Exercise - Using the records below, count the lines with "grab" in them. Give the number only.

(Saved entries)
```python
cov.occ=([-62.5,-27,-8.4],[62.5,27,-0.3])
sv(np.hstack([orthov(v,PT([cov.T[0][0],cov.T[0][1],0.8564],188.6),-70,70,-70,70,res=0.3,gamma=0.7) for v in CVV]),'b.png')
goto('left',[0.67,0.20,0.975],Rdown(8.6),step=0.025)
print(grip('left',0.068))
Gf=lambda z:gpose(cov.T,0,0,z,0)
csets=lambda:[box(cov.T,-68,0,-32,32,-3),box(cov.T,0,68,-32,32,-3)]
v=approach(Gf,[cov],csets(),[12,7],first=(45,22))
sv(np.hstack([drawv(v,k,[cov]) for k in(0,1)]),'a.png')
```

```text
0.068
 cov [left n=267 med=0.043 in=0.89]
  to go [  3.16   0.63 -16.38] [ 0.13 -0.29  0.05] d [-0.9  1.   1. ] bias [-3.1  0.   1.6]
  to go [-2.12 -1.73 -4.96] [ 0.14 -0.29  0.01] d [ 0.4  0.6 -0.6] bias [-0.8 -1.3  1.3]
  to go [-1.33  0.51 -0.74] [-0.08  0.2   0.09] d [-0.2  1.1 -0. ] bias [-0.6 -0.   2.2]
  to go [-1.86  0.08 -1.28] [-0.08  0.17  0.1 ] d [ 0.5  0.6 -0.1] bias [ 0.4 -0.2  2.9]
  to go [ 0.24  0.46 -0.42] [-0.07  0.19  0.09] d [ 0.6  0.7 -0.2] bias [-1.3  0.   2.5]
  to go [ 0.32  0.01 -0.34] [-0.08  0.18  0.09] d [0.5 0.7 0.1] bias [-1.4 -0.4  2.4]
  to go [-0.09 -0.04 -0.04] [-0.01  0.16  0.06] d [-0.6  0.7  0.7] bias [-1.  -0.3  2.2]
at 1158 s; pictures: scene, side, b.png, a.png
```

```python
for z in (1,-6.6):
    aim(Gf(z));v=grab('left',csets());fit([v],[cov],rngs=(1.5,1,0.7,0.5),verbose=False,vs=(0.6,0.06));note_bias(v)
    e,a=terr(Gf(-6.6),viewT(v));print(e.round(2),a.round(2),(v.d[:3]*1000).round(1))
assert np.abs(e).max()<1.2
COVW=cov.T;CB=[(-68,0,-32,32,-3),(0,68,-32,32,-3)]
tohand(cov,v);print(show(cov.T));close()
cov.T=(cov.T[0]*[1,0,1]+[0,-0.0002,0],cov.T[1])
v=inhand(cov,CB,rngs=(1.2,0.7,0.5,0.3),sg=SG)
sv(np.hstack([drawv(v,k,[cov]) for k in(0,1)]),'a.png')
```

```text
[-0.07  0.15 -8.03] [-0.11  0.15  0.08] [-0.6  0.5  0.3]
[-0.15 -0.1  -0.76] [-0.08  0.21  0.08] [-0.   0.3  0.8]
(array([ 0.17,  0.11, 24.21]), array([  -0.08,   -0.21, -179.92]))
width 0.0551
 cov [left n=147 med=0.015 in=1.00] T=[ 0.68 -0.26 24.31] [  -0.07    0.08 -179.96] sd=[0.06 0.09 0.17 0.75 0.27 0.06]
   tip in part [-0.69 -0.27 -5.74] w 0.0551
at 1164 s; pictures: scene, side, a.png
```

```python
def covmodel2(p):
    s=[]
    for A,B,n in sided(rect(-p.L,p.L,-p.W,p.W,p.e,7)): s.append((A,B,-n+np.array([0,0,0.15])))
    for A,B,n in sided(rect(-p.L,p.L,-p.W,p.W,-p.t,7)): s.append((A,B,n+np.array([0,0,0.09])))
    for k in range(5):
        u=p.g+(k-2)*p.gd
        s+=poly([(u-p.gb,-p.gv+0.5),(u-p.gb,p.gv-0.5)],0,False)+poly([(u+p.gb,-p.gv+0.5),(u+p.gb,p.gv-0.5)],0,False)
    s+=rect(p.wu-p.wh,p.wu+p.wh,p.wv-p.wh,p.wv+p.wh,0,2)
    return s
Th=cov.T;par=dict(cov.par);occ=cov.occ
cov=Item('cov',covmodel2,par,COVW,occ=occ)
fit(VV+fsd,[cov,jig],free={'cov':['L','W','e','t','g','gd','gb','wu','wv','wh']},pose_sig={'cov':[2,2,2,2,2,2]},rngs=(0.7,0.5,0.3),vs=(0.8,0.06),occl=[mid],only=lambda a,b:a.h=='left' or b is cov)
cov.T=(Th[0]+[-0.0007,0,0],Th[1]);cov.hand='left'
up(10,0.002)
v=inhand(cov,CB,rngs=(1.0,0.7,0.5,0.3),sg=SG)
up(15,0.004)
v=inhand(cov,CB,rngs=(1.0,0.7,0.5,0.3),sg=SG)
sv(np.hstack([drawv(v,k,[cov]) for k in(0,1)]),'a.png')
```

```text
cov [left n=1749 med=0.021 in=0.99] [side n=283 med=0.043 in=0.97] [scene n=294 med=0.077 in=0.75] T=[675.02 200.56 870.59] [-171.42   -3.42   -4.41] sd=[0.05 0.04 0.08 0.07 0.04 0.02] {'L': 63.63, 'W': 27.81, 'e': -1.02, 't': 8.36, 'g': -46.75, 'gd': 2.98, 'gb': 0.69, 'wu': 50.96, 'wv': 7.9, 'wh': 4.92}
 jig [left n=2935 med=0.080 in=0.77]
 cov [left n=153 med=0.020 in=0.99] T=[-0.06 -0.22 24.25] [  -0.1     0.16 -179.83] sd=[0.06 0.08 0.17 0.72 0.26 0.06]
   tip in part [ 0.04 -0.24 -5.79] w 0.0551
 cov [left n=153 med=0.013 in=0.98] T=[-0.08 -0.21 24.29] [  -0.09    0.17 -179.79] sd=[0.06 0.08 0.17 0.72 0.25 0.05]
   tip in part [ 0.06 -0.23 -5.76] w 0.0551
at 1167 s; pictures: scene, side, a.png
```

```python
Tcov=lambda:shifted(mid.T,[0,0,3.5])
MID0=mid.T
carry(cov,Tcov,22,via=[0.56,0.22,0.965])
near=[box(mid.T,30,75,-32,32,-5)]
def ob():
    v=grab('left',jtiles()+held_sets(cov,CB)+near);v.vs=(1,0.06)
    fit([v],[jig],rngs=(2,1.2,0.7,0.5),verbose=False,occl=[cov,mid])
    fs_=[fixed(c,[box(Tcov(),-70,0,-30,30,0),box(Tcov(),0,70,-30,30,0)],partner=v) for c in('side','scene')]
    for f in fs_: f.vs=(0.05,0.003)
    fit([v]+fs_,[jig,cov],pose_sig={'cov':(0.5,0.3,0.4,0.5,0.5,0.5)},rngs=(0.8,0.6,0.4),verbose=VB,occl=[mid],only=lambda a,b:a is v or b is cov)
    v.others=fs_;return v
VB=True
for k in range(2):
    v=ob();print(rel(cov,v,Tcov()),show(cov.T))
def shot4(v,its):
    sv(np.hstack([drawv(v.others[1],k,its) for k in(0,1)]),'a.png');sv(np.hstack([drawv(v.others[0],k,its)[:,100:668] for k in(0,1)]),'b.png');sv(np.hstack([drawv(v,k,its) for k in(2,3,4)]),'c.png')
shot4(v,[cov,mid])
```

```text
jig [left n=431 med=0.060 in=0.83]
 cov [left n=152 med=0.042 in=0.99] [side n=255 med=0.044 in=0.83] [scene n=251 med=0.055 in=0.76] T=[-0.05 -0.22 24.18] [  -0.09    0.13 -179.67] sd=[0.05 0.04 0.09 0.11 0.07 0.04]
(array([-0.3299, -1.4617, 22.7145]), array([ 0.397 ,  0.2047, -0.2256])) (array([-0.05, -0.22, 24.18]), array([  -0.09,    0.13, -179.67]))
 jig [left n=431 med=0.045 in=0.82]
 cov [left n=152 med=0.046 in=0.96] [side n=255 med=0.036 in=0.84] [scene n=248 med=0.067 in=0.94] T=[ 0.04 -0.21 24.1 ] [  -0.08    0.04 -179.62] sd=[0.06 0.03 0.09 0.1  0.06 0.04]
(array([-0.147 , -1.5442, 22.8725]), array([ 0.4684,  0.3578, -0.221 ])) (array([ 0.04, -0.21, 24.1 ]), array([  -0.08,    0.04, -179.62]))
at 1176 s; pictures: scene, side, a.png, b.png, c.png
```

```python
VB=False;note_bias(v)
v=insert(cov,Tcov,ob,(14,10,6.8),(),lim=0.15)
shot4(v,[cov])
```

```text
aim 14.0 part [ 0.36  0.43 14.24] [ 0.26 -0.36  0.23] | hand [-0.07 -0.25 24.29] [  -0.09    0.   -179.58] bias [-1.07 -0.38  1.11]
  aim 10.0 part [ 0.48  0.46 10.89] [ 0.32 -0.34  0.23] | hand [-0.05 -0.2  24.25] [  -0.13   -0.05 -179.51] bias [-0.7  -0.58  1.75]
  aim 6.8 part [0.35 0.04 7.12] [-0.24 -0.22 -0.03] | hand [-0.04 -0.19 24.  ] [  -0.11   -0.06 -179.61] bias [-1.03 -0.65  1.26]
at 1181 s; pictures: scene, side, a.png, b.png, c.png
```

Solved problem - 2